I’m not sure anyone was really asking for an AI guitar pedal. But it was inevitable that someone would build one. One of the first to take the plunge is Polyend, a well-respected music gear maker with a reputation for building niche, idiosyncratic devices. The company has built grooveboxes around old-school trackers and a multi-effect pedal that you can step sequence. So there was at least some hope that if anyone could do an AI effect pedal right, it would be Polyend.
Polyend’s Endless is a $299 programmable guitar pedal running an ARM processor. It’s paired with Playground, a number of interconnected AI agents that turn any text prompt into a functioning guitar effect. If you have an idea, you don’t have to hope that someone’s already built that pedal; you can simply prompt it. Maybe there’s a specific combination of effects that you’ve always wanted, but no company sells it because there’s no demand for a combination ring modulator / auto-wah. I’m not convinced this is what guitarists are yearning for, but it’s a well-intentioned first attempt to marry an effect pedal to an LLM.
To be clear, the AI isn’t actually in the pedal. Instead, Polyend trained a custom LLM to code effects you can then load onto the pedal. You can also build effects yourself in C++, but most people will either download existing free Plates (as Polyend calls the effects) from the community site or prompt them in Playground. You can also pay $20 for a physical faceplate to pair with a downloaded effect.
Right now, the Plates gallery is home to about 60 effects, mostly developed by Polyend. They cover everything from simple saturators to tape loop simulators and guitar synths. There are even self-playing drum machines. Some of my favorites include Grunt (a lo-fi octave down effect), the Infinite Hall reverb, and Tessera (granular pitch-shifting reverb). There’s also Stardust, an enormous-sounding granular delay, reverb, and tremolo combination that would be hard to find elsewhere.

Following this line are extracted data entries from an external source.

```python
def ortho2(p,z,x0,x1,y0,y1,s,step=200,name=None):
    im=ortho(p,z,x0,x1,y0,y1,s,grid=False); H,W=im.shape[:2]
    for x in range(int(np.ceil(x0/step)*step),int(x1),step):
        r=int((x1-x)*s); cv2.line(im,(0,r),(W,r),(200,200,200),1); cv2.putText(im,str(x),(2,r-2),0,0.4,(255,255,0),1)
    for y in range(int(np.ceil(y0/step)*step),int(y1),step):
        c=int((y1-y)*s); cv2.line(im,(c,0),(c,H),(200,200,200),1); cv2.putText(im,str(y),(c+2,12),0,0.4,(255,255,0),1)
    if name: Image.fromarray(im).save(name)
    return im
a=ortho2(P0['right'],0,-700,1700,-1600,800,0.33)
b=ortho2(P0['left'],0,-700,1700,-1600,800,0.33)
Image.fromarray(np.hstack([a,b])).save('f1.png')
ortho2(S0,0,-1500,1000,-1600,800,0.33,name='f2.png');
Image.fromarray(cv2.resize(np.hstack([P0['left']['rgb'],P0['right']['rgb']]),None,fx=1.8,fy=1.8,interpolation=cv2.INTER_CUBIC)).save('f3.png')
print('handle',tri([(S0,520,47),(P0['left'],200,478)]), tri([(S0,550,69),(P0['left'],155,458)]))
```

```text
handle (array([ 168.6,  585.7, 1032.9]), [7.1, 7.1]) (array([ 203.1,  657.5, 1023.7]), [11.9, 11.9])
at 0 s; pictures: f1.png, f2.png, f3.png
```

Polyend is opening up the gallery to third-party contributions as well, so you could whip up an effect in Playground and submit it for consideration.

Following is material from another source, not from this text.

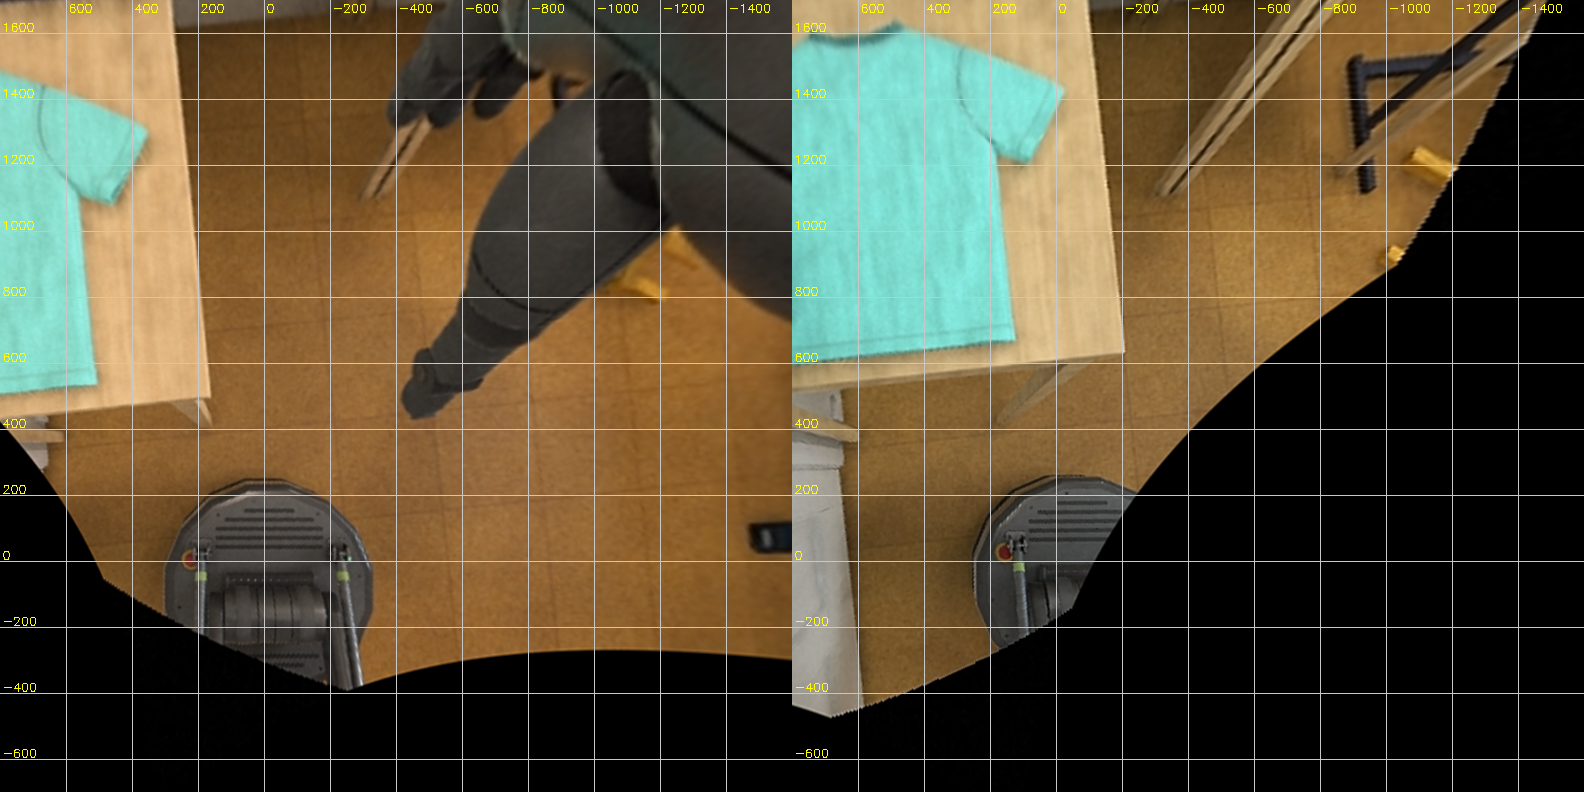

Playground gives you a few starting points for turning your prompts into effects. Screenshot: Terrence O’Brien / The Verge
Playground is the reason most people will be eyeing Endless. It’s a web frontend for several AI agents working in tandem, trained on Polyend’s own effects library. The various AI components interpret prompts, select effect algorithms, generate code based on those building blocks, and then validate that code to ensure it will run properly without blowing out your eardrums.

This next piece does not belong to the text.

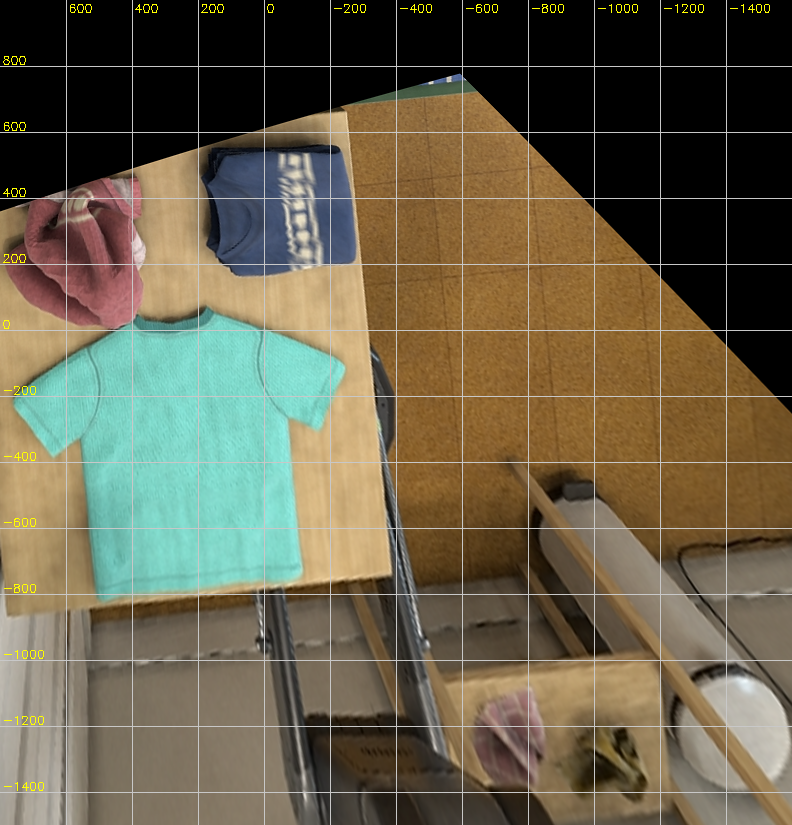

If you’ve ever used a chatbot before, the Playground web app should seem familiar enough. You describe the effect you want and its controls (you have three knobs, plus short and long presses on the footswitch to work with), and it will come back with a couple of options for turning your idea into something functional.
Generally, you get three options. You can just pick one and let Playground do its thing. But you can also make tweaks at this ideas stage, before it starts generating any code and, more importantly, costing you money.
Generating effects costs tokens. The pedal comes with 2,000 tokens, and you can buy more at $20 per 2,000. That should be enough for a few effects. The system is a bit opaque, but the more complex an effect, and the more iterations it takes to get it right, the more tokens it costs. A simple fuzz might only cost you 20 tokens, but a granular looper with rhythmically synced glitches might cost you 500.